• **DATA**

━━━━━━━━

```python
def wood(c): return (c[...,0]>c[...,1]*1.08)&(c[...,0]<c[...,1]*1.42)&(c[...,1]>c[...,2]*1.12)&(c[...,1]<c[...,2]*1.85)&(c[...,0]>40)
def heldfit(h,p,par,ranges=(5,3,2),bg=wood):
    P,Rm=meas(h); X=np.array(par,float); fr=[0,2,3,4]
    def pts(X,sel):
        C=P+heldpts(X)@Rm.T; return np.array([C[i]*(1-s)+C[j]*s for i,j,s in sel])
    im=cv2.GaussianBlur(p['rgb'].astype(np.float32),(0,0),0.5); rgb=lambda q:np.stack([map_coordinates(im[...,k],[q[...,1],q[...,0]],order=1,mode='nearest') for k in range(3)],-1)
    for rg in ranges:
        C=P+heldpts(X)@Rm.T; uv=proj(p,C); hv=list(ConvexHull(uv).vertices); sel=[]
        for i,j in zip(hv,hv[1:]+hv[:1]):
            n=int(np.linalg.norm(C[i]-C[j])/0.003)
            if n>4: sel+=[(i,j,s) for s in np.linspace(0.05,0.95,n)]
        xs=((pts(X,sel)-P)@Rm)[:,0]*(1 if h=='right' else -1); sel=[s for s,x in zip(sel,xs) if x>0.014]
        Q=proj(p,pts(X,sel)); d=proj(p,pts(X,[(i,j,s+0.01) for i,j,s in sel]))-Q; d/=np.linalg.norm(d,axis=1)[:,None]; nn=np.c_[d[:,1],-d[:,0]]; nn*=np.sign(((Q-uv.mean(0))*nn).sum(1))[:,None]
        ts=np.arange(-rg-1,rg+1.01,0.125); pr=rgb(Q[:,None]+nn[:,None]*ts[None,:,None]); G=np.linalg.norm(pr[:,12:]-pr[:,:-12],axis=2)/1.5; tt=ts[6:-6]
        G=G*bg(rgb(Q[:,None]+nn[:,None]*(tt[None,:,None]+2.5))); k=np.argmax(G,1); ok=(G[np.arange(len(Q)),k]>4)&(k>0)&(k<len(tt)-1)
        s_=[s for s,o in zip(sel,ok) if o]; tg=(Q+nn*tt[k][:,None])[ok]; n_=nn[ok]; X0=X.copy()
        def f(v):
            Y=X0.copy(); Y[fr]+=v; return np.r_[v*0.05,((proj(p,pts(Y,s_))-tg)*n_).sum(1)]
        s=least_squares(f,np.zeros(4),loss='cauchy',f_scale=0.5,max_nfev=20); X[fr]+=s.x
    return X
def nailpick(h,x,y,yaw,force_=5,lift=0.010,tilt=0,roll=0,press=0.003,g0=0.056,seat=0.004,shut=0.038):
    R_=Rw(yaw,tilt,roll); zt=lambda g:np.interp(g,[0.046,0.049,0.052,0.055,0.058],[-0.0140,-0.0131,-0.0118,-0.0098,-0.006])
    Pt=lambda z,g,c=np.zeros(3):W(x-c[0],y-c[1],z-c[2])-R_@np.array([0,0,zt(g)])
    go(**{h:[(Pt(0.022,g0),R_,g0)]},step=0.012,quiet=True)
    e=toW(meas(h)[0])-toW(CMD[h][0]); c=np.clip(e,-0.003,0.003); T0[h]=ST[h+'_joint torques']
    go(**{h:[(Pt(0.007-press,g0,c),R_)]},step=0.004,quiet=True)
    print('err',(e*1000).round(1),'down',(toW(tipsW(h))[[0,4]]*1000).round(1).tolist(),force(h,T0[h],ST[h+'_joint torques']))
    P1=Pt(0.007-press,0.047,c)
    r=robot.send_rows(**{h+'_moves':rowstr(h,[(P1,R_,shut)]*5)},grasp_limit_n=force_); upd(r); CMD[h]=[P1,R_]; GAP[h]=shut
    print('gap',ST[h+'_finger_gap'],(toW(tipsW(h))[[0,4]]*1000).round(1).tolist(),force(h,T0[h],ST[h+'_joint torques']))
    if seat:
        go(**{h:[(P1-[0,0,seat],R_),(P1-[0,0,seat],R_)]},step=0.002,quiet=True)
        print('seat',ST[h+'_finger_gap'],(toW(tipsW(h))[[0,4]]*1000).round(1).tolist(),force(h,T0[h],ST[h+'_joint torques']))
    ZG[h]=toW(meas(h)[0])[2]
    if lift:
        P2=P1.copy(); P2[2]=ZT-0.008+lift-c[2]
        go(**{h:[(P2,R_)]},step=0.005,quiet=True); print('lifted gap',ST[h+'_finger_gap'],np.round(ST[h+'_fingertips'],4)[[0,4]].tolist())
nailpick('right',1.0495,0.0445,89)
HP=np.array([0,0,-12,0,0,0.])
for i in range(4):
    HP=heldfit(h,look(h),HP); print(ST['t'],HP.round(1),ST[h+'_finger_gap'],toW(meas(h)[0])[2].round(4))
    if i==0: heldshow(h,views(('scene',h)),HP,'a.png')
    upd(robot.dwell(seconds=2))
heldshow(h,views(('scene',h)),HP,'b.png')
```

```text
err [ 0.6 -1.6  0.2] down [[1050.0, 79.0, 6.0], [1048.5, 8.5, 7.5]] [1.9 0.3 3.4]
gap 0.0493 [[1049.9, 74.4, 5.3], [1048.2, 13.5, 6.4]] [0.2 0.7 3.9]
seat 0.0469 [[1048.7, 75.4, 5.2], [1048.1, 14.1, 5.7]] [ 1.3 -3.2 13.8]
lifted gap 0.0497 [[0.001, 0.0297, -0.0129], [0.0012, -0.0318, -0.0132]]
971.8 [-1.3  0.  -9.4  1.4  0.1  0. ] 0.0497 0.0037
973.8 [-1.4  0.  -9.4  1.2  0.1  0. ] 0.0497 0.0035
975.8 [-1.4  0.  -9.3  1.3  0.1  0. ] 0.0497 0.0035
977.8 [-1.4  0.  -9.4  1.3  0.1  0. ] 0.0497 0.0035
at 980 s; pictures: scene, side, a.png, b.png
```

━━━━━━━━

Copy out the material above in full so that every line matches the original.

```python
def wood(c): return (c[...,0]>c[...,1]*1.08)&(c[...,0]<c[...,1]*1.42)&(c[...,1]>c[...,2]*1.12)&(c[...,1]<c[...,2]*1.85)&(c[...,0]>40)
def heldfit(h,p,par,ranges=(5,3,2),bg=wood):
    P,Rm=meas(h); X=np.array(par,float); fr=[0,2,3,4]
    def pts(X,sel):
        C=P+heldpts(X)@Rm.T; return np.array([C[i]*(1-s)+C[j]*s for i,j,s in sel])
    im=cv2.GaussianBlur(p['rgb'].astype(np.float32),(0,0),0.5); rgb=lambda q:np.stack([map_coordinates(im[...,k],[q[...,1],q[...,0]],order=1,mode='nearest') for k in range(3)],-1)
    for rg in ranges:
        C=P+heldpts(X)@Rm.T; uv=proj(p,C); hv=list(ConvexHull(uv).vertices); sel=[]
        for i,j in zip(hv,hv[1:]+hv[:1]):
            n=int(np.linalg.norm(C[i]-C[j])/0.003)
            if n>4: sel+=[(i,j,s) for s in np.linspace(0.05,0.95,n)]
        xs=((pts(X,sel)-P)@Rm)[:,0]*(1 if h=='right' else -1); sel=[s for s,x in zip(sel,xs) if x>0.014]
        Q=proj(p,pts(X,sel)); d=proj(p,pts(X,[(i,j,s+0.01) for i,j,s in sel]))-Q; d/=np.linalg.norm(d,axis=1)[:,None]; nn=np.c_[d[:,1],-d[:,0]]; nn*=np.sign(((Q-uv.mean(0))*nn).sum(1))[:,None]
        ts=np.arange(-rg-1,rg+1.01,0.125); pr=rgb(Q[:,None]+nn[:,None]*ts[None,:,None]); G=np.linalg.norm(pr[:,12:]-pr[:,:-12],axis=2)/1.5; tt=ts[6:-6]
        G=G*bg(rgb(Q[:,None]+nn[:,None]*(tt[None,:,None]+2.5))); k=np.argmax(G,1); ok=(G[np.arange(len(Q)),k]>4)&(k>0)&(k<len(tt)-1)
        s_=[s for s,o in zip(sel,ok) if o]; tg=(Q+nn*tt[k][:,None])[ok]; n_=nn[ok]; X0=X.copy()
        def f(v):
            Y=X0.copy(); Y[fr]+=v; return np.r_[v*0.05,((proj(p,pts(Y,s_))-tg)*n_).sum(1)]
        s=least_squares(f,np.zeros(4),loss='cauchy',f_scale=0.5,max_nfev=20); X[fr]+=s.x
    return X
def nailpick(h,x,y,yaw,force_=5,lift=0.010,tilt=0,roll=0,press=0.003,g0=0.056,seat=0.004,shut=0.038):
    R_=Rw(yaw,tilt,roll); zt=lambda g:np.interp(g,[0.046,0.049,0.052,0.055,0.058],[-0.0140,-0.0131,-0.0118,-0.0098,-0.006])
    Pt=lambda z,g,c=np.zeros(3):W(x-c[0],y-c[1],z-c[2])-R_@np.array([0,0,zt(g)])
    go(**{h:[(Pt(0.022,g0),R_,g0)]},step=0.012,quiet=True)
    e=toW(meas(h)[0])-toW(CMD[h][0]); c=np.clip(e,-0.003,0.003); T0[h]=ST[h+'_joint torques']
    go(**{h:[(Pt(0.007-press,g0,c),R_)]},step=0.004,quiet=True)
    print('err',(e*1000).round(1),'down',(toW(tipsW(h))[[0,4]]*1000).round(1).tolist(),force(h,T0[h],ST[h+'_joint torques']))
    P1=Pt(0.007-press,0.047,c)
    r=robot.send_rows(**{h+'_moves':rowstr(h,[(P1,R_,shut)]*5)},grasp_limit_n=force_); upd(r); CMD[h]=[P1,R_]; GAP[h]=shut
    print('gap',ST[h+'_finger_gap'],(toW(tipsW(h))[[0,4]]*1000).round(1).tolist(),force(h,T0[h],ST[h+'_joint torques']))
    if seat:
        go(**{h:[(P1-[0,0,seat],R_),(P1-[0,0,seat],R_)]},step=0.002,quiet=True)
        print('seat',ST[h+'_finger_gap'],(toW(tipsW(h))[[0,4]]*1000).round(1).tolist(),force(h,T0[h],ST[h+'_joint torques']))
    ZG[h]=toW(meas(h)[0])[2]
    if lift:
        P2=P1.copy(); P2[2]=ZT-0.008+lift-c[2]
        go(**{h:[(P2,R_)]},step=0.005,quiet=True); print('lifted gap',ST[h+'_finger_gap'],np.round(ST[h+'_fingertips'],4)[[0,4]].tolist())
nailpick('right',1.0495,0.0445,89)
HP=np.array([0,0,-12,0,0,0.])
for i in range(4):
    HP=heldfit(h,look(h),HP); print(ST['t'],HP.round(1),ST[h+'_finger_gap'],toW(meas(h)[0])[2].round(4))
    if i==0: heldshow(h,views(('scene',h)),HP,'a.png')
    upd(robot.dwell(seconds=2))
heldshow(h,views(('scene',h)),HP,'b.png')
```

```text
err [ 0.6 -1.6  0.2] down [[1050.0, 79.0, 6.0], [1048.5, 8.5, 7.5]] [1.9 0.3 3.4]
gap 0.0493 [[1049.9, 74.4, 5.3], [1048.2, 13.5, 6.4]] [0.2 0.7 3.9]
seat 0.0469 [[1048.7, 75.4, 5.2], [1048.1, 14.1, 5.7]] [ 1.3 -3.2 13.8]
lifted gap 0.0497 [[0.001, 0.0297, -0.0129], [0.0012, -0.0318, -0.0132]]
971.8 [-1.3  0.  -9.4  1.4  0.1  0. ] 0.0497 0.0037
973.8 [-1.4  0.  -9.4  1.2  0.1  0. ] 0.0497 0.0035
975.8 [-1.4  0.  -9.3  1.3  0.1  0. ] 0.0497 0.0035
977.8 [-1.4  0.  -9.4  1.3  0.1  0. ] 0.0497 0.0035
at 980 s; pictures: scene, side, a.png, b.png
```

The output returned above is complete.